Africa Watch

Africa must take on the challenge in 2018

DRC President Kabila
Kabila.JPG

Politically and economically Africa is on the move, but acceleration is possible if some of the challenges are met head on.

Looking ahead Africa will be challenged on many fronts in the coming year.

 Finding acceptable and lasting solutions to political instability in various corners of the continent will be paramount. Arguably the most pressing remains the Democratic Republic of the Congo (DRC).

The intransigence of President Kabila to obey the constitution, step down and allow for fair and free elections, and his stubbornness is not only to the detriment of the country but also creates favourable conditions for escalating political unrest and social instability in the volatile Great Lakes region of central Africa.

The upsurge in political violence, and the Kabila government’s brutal clamp down on opposition led protests late last year is a worrying sign that the DRC might be hovering on the brink of exploding in to civil war. Many people are already seeking refuge in neighbouring countries. The consequences of an DRC implosion will be enormous for the region and the continent.

With the focus firmly locked on the DRC, less attention is paid to events in the Central African Republic (CAR) where the situation is steadily spiraling out of control.

The same holds true for Sudan where the prognosis remains the same as it was for the last number of years. Reports and eye witness accounts continue to describe conditions as of the worst on the planet, with little if any hope for improvement.

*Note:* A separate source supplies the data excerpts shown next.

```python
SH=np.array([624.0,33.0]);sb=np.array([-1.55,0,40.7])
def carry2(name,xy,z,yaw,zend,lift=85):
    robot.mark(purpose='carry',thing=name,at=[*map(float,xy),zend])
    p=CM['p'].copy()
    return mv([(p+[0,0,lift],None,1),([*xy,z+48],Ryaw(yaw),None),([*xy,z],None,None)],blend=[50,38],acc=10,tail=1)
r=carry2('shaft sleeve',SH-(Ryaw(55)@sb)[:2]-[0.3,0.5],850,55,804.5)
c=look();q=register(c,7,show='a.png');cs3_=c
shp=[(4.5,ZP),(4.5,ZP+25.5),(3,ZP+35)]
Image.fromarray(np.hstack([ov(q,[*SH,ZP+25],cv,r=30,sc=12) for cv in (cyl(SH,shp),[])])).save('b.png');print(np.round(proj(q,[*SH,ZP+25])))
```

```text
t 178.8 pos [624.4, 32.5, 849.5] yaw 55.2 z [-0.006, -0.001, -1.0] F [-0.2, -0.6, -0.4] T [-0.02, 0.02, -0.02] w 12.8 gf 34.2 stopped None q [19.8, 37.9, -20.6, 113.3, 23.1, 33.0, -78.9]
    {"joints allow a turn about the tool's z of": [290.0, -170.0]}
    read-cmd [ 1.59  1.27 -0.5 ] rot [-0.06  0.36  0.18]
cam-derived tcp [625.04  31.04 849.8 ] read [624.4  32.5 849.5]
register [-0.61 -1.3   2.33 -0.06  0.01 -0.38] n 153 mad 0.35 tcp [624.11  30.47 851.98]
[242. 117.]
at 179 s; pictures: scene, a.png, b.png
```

South Sudan allegedly needs R20.9 billion in aid to avoid economic collapse, but with donor fatigue and with little prominent media coverage, there is little chance anyone will come to the rescue with the required assistance.

Terrorism

Terrorism, closely linked to religious fanaticism, will remain a serious threat, particularly in North Africa where such acts of terrorism have become the norm.

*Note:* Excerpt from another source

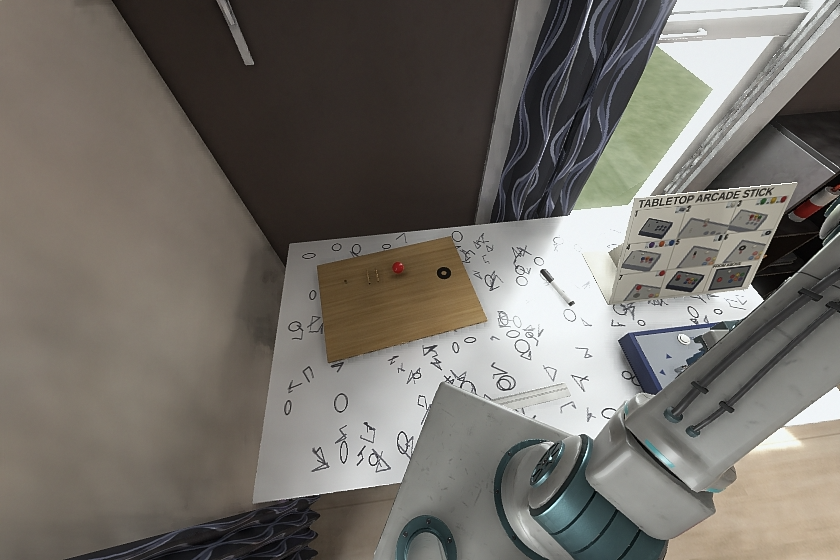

While France’s substantially increased military presence and assistance in the terror affected countries of North Africa, combined with United States support via Africom, might deter but not eradicate the terror threat from the region.

Conditions, particularly the woeful socio-economic circumstances under which the majority of the region’s population live, make them easy recruits for the many terrorist groups active in the region.  

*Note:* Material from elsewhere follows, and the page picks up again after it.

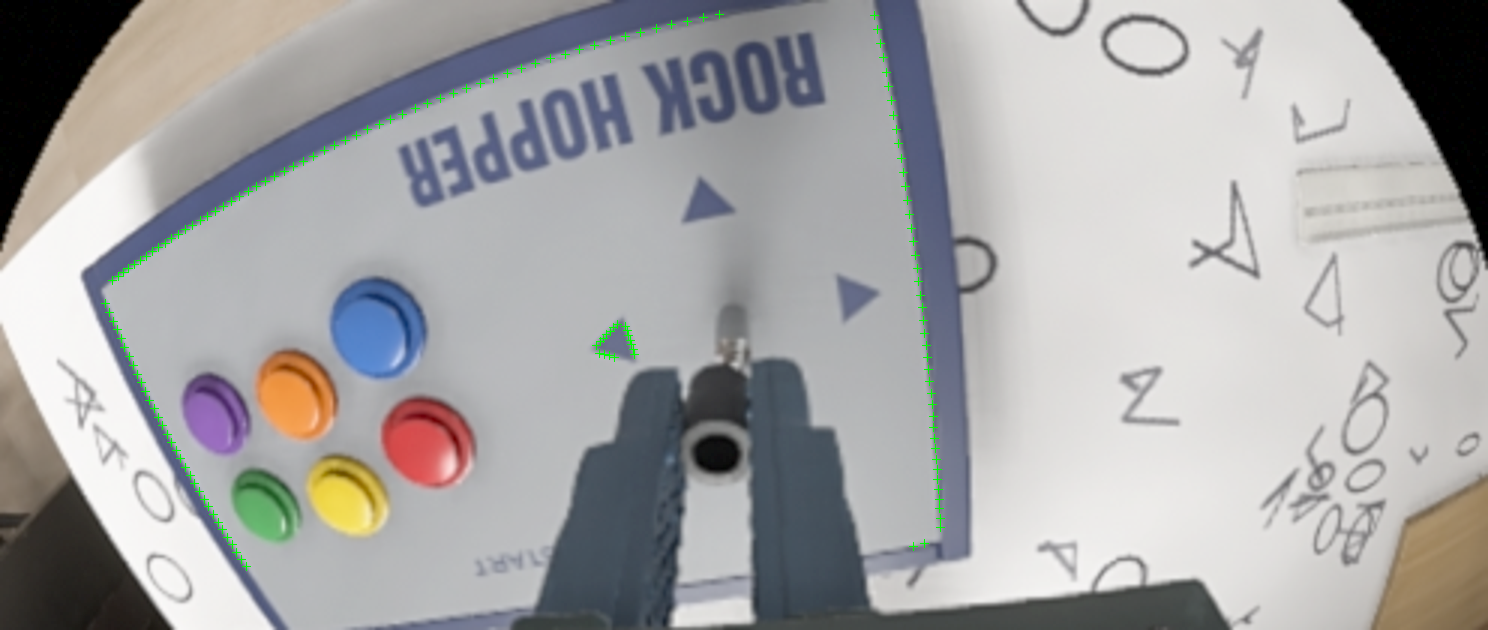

The military option, which seems the favoured one of most African governments, will not solve the threat.

North Africa will certainly suffer more terror attacks in the coming year and the rest of the continent will be mistaken if they disallow constant vigilance and preparedness for such attacks. History has shown that in the past terrorists have struck in the most unusual and unexpected places – 2018 will be no exception. 

Political reform

The dramatic developments in Zimbabwe late last year when the military staged an unexpected and extraordinary peaceful coup to oust the seemingly unshakable Robert Mugabe, the only president the country has known since independence, created much expectations on a wider front in Africa.

The removal of Mugabe and the destructive legacy of his 37-years in power, drew attention to the problems caused by the paralyzing consequences of long-term regimes.

There is no doubt that the way in which Mugabe was removed from power will motivate people of other countries suffering the same fate, to seek similar conclusions with renewed vigor.   

The first signs of attempts to copy the Zimbabwe experiment already occurred last year when a Togo opposition leader expressed hope “for a Zimbabwean-type change of power” to end the half a century long family rule of President Eyadéma.

The military’s success in Zimbabwe probably also motivated last month’s failed military coup attempt in Equatorial Guinea to end the 40-year rule of Africa’s longest serving president, Teodoro Obiang Nguema.

Mugabe’s surprisingly meek capitulation must have unsettled Africa’s remaining long serving heads of state and the struggle between them and those demanding their departure, could become one of the major issues of 2018.

One such long serving head of state, Uganda’s president Museveni, also in power for more than three decades, has already acted to try and safeguard his rule.

 Notwithstanding an economy that can ill afford it, President Museveni  promised pay hikes to the civil servants and the military, and last week the Ugandan media reported that Museveni has signed into law a bill that removes a presidential age limit from the constitution to allow him to run for elections as long as he wants.

Migration

In an article, What needs to be done to make Africa politically stable, Jakkie Cilliers of the  Institute for Security Studies recently wrote: “In the long term only rapid, inclusive economic growth combined with good governance can make Africa less volatile,” which is true but much easier said than done.

Attaining this goal will do much to help end to one of the most unfortunate trends in today’s world – the mass exodus of thousands of people via a treacherous journey across the Mediterranean Sea seeking a better life in Europe.

Recently released figures by The International Organization for Migration revealed that the number of people, who died crossing the Mediterranean, the world's deadliest border, surpassed 3,000 for the fourth year in a row.

More than 33,000 people have died at sea trying to enter Europe since 2000 but notwithstanding all the hazards they still take the chance.

The desperate circumstances and the vulnerability of those trying to escape a life of no hope and misery in Africa, but unwelcome elsewhere, have given rise to an unprecedented upsurge in human trafficking and modern-day slavery.

Some positives

However, there are also positives and Africa is on the move as democracy and economic growth progresses step by step. The pace could however speed up with acknowledging, and seeking answers, to the challenges in the coming year.